Identification of economic basement is not clear everywhere in the basin. Seismic data are generally of poor quality at depth, and the most deeply buried sedimentary units have not been drilled. While the oldest strata mapped have been assigned an Albian or possibly Cenomanian age, there are strong indications on seismic data that significant thicknesses of older sedimentary units are present.

The Cretaceous synrift basin fill is assigned to the Hoiho Group, which is inferred to range in age from about 105 to 85 Ma. Seismic interpretation suggests that much of the group is composed of coarse clastic sediment. Basin morphology, dominated by the elevated northwestern margin of the basin and the Pakaha horst, was controlled by active normal faults. Slope-fan and slump deposits formed adjacent to faults, while broad alluvial plains formed in distal areas.

The deepest and most extended parts of the basin, particularly the Central sub-basin, accumulated well stratified lacustrine or restricted marine deposits fringed by deltas and heavily vegetated plains, swamps, and estuaries. Only the upper part of the Hoiho Group has been sampled. It is non-marine, but C30 steranes and high sulfur contents in oils from Hoiho Group sediments indicate some marine influence.3

The Kawau sandstone defines the base of the Pakaha Group, formed in response to regional subsidence and extensive marine flooding from about 85 Ma. Deposition of nonmarine sediments continued along the northwest margin, forming the Taratu formation, while marine silts of the Wickliffe formation filled deeper parts of the basin. Shallow-marine sandstones and organic-rich lower coastal plain sediments were deposited near the steadily transgressing shoreline.

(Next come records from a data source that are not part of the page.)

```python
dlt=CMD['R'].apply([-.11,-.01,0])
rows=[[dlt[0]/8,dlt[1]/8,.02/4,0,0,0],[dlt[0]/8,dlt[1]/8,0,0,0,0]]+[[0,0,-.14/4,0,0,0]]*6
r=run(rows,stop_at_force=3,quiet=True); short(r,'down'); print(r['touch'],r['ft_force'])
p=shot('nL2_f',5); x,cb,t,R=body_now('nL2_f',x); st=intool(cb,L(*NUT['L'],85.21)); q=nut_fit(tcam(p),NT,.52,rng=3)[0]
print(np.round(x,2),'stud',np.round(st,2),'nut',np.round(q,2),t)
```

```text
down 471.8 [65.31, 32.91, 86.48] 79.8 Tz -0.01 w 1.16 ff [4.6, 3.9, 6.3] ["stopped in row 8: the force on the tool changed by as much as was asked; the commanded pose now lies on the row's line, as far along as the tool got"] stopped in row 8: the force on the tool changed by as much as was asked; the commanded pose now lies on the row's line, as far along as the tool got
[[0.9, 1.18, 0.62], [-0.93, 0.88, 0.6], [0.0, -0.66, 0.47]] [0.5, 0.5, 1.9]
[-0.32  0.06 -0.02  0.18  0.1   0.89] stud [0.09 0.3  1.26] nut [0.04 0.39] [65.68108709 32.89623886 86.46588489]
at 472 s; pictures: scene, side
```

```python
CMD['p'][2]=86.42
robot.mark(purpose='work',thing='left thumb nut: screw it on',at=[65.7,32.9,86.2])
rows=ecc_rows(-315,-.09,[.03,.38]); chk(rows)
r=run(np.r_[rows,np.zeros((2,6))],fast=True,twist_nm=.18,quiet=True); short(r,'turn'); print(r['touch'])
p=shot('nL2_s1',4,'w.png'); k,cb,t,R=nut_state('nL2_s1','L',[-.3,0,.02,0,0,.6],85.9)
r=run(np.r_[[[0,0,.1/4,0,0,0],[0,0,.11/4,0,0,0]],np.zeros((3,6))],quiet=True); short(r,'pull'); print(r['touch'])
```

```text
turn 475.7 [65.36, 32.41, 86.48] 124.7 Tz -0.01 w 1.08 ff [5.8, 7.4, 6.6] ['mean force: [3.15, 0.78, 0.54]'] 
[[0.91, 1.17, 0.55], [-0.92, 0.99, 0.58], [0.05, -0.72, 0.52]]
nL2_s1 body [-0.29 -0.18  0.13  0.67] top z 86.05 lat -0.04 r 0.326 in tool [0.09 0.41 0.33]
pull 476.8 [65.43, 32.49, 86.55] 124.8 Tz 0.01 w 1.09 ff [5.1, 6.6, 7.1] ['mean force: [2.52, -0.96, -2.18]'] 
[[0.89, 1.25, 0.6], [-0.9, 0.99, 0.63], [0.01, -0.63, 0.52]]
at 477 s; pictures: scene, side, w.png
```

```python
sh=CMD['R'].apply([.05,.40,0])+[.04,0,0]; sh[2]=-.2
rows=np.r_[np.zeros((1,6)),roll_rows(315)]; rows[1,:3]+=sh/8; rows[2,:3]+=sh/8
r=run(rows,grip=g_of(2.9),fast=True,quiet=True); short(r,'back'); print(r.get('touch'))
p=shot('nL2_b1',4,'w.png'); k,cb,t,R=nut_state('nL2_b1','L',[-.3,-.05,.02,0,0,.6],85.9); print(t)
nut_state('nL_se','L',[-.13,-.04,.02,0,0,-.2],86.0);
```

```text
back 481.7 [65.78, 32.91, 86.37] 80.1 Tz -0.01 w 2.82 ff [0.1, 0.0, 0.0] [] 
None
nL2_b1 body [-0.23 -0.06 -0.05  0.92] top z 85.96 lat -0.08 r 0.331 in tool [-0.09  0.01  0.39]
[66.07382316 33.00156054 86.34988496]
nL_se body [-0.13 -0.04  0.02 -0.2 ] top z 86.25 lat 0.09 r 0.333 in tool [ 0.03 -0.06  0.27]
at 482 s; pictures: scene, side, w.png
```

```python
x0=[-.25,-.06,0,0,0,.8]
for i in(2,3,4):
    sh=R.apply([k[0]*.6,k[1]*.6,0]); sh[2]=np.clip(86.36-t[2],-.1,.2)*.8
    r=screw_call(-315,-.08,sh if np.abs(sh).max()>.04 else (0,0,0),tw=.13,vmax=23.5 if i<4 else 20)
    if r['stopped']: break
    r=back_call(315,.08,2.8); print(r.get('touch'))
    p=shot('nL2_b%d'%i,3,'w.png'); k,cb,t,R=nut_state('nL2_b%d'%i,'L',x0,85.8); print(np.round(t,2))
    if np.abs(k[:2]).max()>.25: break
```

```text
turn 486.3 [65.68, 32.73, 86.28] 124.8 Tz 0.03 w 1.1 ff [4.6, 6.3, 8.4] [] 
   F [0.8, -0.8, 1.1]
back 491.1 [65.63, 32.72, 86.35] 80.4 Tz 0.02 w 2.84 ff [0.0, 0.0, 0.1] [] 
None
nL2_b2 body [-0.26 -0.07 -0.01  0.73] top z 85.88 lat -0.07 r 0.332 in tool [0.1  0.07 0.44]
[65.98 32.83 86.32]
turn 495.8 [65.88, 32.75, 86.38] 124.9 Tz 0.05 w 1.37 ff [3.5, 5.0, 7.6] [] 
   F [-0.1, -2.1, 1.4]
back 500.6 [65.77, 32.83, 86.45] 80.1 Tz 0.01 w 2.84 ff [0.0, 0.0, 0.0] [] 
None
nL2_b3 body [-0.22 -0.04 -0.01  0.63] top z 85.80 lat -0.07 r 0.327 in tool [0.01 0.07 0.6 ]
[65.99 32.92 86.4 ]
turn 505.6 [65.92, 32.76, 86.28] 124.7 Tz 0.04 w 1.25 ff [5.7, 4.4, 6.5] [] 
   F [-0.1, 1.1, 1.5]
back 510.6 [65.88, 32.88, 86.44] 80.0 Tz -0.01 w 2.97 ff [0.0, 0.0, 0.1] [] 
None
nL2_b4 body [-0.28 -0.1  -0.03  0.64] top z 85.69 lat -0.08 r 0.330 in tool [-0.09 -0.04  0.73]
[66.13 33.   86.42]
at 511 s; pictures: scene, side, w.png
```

Some uplifted blocks remained emergent during the latest Cretaceous, but by late Paleocene time, deposition of clastic marine silts was widespread. The uppermost part of the Pakaha Group is marked by interbeds of organic-rich dark shale of the Tartan formation, deposited in restricted, possibly anoxic marine conditions.

The Eocene Rakiura Group is characterized in its lower part by thick submarine fan deposits in the Central sub-basin and a condensed section or unconformity in the southeast. A change to dominantly calcareous silt deposition marked a shift to open marine conditions. The group is progressively more calcareous towards the southeast, where the basin was more exposed to ocean circulation, pelagic sediment input was higher, and clastic input was lower.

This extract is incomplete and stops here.